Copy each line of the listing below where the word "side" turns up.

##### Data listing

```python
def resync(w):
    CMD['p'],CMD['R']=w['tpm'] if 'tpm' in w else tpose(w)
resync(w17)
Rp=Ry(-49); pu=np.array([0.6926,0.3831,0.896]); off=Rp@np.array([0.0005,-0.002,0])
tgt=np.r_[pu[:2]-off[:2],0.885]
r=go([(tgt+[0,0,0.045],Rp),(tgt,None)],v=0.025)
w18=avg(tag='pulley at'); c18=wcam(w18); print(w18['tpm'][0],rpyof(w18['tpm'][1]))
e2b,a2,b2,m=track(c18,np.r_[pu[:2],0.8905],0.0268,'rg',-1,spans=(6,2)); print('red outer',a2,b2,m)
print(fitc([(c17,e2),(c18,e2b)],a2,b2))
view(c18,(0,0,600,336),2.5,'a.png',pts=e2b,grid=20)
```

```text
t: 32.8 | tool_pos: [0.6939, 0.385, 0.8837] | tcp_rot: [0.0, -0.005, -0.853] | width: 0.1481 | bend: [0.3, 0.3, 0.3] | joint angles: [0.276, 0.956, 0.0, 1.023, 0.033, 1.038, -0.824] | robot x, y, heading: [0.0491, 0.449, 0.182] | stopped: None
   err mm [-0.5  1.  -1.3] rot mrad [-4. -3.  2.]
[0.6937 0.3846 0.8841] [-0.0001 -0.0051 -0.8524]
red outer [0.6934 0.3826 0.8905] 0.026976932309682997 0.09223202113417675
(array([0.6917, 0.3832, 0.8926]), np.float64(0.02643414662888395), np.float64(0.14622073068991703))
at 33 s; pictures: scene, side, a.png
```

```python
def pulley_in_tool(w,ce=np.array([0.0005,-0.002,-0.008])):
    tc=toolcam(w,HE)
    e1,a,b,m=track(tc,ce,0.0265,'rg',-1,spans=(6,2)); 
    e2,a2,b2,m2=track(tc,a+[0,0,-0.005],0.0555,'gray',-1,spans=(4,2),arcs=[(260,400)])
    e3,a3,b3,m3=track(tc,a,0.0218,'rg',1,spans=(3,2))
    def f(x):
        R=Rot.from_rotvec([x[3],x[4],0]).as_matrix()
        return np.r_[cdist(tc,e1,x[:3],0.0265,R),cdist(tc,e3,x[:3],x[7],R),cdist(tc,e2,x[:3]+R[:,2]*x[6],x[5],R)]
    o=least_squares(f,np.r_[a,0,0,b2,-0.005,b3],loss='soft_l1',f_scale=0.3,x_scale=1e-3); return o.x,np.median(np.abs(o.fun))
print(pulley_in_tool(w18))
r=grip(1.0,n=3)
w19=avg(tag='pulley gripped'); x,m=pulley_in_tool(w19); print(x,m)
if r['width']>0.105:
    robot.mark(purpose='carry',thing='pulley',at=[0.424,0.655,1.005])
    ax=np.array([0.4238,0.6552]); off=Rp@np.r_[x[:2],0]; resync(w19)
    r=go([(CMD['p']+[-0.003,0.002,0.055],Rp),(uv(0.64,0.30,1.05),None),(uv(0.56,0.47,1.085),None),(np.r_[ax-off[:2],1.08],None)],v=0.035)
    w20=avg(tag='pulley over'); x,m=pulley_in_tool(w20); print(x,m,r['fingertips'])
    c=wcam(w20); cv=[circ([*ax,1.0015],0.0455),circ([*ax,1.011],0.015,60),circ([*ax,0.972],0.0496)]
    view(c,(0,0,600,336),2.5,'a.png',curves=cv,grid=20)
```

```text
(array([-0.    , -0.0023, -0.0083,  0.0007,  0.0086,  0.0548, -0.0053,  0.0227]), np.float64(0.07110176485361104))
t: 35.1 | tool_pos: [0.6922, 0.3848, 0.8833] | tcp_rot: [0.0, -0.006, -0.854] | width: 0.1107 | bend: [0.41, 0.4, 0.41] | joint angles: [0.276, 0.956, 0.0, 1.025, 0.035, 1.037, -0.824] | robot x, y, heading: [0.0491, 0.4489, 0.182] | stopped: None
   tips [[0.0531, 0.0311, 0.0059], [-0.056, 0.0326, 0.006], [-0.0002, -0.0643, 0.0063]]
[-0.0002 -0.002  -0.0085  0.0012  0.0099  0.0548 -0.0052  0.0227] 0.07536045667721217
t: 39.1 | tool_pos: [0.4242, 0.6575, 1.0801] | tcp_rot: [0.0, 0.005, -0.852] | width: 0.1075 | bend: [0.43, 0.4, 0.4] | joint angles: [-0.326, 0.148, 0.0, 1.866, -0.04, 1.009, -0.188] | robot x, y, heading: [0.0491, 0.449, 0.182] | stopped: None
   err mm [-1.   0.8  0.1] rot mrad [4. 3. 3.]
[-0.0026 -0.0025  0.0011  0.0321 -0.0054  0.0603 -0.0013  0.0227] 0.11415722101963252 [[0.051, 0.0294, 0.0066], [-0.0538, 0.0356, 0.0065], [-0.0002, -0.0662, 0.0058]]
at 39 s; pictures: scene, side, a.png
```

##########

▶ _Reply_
at 33 s; pictures: scene, side, a.png
at 39 s; pictures: scene, side, a.png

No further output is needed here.